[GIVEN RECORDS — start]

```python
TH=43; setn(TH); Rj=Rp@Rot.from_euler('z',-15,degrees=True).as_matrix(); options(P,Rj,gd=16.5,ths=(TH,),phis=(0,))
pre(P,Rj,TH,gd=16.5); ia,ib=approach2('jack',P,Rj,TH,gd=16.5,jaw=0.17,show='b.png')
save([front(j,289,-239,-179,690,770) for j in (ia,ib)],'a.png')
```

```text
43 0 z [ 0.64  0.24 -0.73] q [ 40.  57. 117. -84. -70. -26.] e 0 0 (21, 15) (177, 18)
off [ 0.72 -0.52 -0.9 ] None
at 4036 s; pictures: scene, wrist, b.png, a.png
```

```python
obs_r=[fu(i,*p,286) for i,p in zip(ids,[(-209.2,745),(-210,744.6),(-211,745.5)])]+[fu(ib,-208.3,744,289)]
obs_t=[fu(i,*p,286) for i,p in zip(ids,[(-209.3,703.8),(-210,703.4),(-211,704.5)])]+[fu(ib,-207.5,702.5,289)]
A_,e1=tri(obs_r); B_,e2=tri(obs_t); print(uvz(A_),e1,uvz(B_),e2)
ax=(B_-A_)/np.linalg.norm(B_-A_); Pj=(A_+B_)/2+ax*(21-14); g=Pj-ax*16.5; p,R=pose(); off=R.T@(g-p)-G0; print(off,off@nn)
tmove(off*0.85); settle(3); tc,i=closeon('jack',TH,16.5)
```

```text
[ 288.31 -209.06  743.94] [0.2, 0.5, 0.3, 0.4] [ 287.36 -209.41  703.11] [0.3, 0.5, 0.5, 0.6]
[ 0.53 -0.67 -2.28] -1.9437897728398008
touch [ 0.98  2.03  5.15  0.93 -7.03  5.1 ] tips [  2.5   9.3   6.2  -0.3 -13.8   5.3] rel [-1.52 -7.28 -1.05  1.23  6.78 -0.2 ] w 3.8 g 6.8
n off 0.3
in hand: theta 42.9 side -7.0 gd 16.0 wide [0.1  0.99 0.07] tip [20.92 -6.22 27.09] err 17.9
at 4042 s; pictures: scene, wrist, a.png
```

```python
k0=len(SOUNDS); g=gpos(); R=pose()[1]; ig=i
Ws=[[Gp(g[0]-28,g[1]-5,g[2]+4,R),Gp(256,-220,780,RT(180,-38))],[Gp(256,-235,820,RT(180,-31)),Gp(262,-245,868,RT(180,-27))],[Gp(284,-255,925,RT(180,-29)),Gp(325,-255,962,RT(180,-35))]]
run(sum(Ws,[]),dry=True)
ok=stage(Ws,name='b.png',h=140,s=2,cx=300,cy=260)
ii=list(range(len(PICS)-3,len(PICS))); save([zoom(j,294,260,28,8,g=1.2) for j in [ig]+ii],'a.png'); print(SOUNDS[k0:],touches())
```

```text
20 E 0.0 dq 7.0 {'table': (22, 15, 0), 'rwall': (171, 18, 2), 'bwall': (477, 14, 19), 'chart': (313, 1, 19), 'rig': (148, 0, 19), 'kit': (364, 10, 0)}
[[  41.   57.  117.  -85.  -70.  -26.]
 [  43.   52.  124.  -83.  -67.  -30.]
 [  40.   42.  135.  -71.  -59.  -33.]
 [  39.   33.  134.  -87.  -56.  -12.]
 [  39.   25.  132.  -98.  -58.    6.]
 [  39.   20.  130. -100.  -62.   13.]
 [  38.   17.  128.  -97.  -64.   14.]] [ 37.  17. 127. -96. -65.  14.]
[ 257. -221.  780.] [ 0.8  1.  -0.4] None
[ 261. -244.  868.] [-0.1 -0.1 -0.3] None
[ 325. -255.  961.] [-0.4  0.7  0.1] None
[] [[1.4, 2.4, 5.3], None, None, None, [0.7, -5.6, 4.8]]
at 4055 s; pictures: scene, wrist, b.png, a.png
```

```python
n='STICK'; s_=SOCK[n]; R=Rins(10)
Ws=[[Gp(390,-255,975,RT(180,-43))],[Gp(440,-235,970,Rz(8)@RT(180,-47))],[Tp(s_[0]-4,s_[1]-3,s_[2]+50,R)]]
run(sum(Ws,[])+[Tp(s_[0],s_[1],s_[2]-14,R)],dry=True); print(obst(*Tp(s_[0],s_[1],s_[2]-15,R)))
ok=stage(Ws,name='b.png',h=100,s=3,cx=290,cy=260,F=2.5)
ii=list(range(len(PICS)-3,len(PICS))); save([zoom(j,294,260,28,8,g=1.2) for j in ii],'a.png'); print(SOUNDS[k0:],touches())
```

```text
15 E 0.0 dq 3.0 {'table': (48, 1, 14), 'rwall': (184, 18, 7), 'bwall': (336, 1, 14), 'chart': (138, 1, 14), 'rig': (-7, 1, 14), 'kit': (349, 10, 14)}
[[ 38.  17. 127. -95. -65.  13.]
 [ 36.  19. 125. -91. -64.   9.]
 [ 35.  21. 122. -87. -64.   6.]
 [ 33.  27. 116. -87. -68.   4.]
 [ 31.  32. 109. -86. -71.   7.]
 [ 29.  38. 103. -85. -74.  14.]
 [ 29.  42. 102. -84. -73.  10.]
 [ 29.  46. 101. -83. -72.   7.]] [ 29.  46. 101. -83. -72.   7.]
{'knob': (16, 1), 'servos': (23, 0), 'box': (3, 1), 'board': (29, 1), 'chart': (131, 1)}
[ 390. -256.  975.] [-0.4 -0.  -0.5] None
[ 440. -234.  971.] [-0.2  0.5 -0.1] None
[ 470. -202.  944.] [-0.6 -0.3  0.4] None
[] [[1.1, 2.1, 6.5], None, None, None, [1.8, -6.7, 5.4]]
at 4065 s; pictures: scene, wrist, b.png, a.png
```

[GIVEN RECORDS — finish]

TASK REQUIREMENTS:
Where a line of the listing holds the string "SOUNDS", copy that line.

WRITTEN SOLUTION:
k0=len(SOUNDS); g=gpos(); R=pose()[1]; ig=i
ii=list(range(len(PICS)-3,len(PICS))); save([zoom(j,294,260,28,8,g=1.2) for j in [ig]+ii],'a.png'); print(SOUNDS[k0:],touches())
ii=list(range(len(PICS)-3,len(PICS))); save([zoom(j,294,260,28,8,g=1.2) for j in ii],'a.png'); print(SOUNDS[k0:],touches())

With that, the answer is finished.